US removes India from currency monitoring list
KOLKATA: The US government has removed India from its monitoring list for currency manipulation, clearing doubts over India’s foreign exchange policies including undervaluation of currencies to gain export advantages.
While experts welcome the US decision, they doubted whether this move would set the tone for further trade negotiations between the two countries including the US trade preference programme with India. “India did not qualify for inclusion in the currency manipulator list on at least two of three criteria,” said Axis Bank chief economist Saugata Bhattacharya.
“However, it is certainly a welcome step that the US has now removed India from that list. This will hopefully set the tone for discussion on resolution of some of the trade related differences with the US, particularly in the Generalized System of Preferences (GSP) issue.
A group of 25 influential US lawmakers had earlier warned the Trump administration that terminating the GSP programme, which paves the way for free entry of Indian goods into the US, could hit their exports to India. However, CARE Ratings chief economist Madan Sabnavis believed this would not lead to getting back the preferential treatment.
NOTABLE DIP IN RBI’S FOREX BUYS
“Also when we were part of list it did not lead to fall in exports,” he said.

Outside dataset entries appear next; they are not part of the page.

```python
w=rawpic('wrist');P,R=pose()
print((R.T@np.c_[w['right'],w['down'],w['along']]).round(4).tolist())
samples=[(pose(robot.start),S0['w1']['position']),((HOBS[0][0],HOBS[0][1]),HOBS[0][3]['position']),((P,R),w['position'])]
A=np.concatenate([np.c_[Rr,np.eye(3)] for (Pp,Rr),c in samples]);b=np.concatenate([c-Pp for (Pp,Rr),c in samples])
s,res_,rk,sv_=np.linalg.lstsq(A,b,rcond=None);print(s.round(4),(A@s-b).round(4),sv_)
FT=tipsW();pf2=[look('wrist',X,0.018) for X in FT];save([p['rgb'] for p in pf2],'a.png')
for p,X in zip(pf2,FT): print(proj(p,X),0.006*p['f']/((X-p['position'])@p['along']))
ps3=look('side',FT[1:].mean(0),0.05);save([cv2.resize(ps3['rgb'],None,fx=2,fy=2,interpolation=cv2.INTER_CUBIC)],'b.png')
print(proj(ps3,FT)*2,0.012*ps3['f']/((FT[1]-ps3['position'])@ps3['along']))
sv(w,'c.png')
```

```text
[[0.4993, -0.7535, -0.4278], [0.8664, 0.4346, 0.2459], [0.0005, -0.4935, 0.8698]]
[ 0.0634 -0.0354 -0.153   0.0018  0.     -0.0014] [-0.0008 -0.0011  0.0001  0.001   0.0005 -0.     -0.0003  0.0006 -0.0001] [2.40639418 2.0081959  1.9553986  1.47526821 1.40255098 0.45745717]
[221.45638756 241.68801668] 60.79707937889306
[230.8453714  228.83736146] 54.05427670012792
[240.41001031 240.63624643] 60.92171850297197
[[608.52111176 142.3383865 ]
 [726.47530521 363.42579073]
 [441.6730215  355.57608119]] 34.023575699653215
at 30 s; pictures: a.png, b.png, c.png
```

India was first included in the currency watch list in 2017 after the Reserve Bank of India had added $52 billion — which was 1.8% of the country’s GDP then — in the foreign exchange reserves in the first half of the year with regular intervention in the forex market.
The US Treasury Department’s currency report to Congress said that there was a notable decline in 2018 in the scale and frequency of foreign exchange purchases by India. “India has been removed from the Monitoring List in this Report, having met only one out of three criteria — a significant bilateral surplus with the United States — for two consecutive Reports. After purchasing foreign exchange on net in 2017, the central bank steadily sold reserves for most of 2018, with net sales of foreign exchange reaching 1.7% of GDP over the year,” the report stated.
The pain threshold for the current account surplus was lowered to 2% from 3% of GDP. On one-sided currency interventions, the limit for net forex purchases has been left untouched at 2% of GDP but the observation period has been tightened to 6-12 months from 8-12 months previously. The third criteria, a country’s bilateral trade surplus with the US, was unchanged at $20 billion.
India’s bilateral trade surplus with the US stood at $21 billion in 2018. India’s overall merchandise exports growth fell sharply to 0.64% in April 2019.
The Trump administration has also removed Switzerland from the monitoring list but expanded it to nine nations from six earlier. China, Japan, Germany and South Korea stayed on the monitoring list for possible unfair foreign exchange maneuvering to gain export advantages. New names on the list are Italy and Ireland from EU, and three Southeast Asian countries — Singapore, Malaysia and Vietnam.
The US Treasury Department prepares the list for its major trading partners. The Department’s Currency Report published on May 28 has again decided not to label China or any other country as a currency manipulator even as two out of the three measures for currency manipulation were tightened. It said no country meets the criteria to be labelled as one seeking to gain unfair trade advantages over the US by manipulating its currency.
The rupee closed at 69.83 against the dollar on Wednesday, about 5 paise stronger from the previous close. The rupee has remained almost flat in the year to date.